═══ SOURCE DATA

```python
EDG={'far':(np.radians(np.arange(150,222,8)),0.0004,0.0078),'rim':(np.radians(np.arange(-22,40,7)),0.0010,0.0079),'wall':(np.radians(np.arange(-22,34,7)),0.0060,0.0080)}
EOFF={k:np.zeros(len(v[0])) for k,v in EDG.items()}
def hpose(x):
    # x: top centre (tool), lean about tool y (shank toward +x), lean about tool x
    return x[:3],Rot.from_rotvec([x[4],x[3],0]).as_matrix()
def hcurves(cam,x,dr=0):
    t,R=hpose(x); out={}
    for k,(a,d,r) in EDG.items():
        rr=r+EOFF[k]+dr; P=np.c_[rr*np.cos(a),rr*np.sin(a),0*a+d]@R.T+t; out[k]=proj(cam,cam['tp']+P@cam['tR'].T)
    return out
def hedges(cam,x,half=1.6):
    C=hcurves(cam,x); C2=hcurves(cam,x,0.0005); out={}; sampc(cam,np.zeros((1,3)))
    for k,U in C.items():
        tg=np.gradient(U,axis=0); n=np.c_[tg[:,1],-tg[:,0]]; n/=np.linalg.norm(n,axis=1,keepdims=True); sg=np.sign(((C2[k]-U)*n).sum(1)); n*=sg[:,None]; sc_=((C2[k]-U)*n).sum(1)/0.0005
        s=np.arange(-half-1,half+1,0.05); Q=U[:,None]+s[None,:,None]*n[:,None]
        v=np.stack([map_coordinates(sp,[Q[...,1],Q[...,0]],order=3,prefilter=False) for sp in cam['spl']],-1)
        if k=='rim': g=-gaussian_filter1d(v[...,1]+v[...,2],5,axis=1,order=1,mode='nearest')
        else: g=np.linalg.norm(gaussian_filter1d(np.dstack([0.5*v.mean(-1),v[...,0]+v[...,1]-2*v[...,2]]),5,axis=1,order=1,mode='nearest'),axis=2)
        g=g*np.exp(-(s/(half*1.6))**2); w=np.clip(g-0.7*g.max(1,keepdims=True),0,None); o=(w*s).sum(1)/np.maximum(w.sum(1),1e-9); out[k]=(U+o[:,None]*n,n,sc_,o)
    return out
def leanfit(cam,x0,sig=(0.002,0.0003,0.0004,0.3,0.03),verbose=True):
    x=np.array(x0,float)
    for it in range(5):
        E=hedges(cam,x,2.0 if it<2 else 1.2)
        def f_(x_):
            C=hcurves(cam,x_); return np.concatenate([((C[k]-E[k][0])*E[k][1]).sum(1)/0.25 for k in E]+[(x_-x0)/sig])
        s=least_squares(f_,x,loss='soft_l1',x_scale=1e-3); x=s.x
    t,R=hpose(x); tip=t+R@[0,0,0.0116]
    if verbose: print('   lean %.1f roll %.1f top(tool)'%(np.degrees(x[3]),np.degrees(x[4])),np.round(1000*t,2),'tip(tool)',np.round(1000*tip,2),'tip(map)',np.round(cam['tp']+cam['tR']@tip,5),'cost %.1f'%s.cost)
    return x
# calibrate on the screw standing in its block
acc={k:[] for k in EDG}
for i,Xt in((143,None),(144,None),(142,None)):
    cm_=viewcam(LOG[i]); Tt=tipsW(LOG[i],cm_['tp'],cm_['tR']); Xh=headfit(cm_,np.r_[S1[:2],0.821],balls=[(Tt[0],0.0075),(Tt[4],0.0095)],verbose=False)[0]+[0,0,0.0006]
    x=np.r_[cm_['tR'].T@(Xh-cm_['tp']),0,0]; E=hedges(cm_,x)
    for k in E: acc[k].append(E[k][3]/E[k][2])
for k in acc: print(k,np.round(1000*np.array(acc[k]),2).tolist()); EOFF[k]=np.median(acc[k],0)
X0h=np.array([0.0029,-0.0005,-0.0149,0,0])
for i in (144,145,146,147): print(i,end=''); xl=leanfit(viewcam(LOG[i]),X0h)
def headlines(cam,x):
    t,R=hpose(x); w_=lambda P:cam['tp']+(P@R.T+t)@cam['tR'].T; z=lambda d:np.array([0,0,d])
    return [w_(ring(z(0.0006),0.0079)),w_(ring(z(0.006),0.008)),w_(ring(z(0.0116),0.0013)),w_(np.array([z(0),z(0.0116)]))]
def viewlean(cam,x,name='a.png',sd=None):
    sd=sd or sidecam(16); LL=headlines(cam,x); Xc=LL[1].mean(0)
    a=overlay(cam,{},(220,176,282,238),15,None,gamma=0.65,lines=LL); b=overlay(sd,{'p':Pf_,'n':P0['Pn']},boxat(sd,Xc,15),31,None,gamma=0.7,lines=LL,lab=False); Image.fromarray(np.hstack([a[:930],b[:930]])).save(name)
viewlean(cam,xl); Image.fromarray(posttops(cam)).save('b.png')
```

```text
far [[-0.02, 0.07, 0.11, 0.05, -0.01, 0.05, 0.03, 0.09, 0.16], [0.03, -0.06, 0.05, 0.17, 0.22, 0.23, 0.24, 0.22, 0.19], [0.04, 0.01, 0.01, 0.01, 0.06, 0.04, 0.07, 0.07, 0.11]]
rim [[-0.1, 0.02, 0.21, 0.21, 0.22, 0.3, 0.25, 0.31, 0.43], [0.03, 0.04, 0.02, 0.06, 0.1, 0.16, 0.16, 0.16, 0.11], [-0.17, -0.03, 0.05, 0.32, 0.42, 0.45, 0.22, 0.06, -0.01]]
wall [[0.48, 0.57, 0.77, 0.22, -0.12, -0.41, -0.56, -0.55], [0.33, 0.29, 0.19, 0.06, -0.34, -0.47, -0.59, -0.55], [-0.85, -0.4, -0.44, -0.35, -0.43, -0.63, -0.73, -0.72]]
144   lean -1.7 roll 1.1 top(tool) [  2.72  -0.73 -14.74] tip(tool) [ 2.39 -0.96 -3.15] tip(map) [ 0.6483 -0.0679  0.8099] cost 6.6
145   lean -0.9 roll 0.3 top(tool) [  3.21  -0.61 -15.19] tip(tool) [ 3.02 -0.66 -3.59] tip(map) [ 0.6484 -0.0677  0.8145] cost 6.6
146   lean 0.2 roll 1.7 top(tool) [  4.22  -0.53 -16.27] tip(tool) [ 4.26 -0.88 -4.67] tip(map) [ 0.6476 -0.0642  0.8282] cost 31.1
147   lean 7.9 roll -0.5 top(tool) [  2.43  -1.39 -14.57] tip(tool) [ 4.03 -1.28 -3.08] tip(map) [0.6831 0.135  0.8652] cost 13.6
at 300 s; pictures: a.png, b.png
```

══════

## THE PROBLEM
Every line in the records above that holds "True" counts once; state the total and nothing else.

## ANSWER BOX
3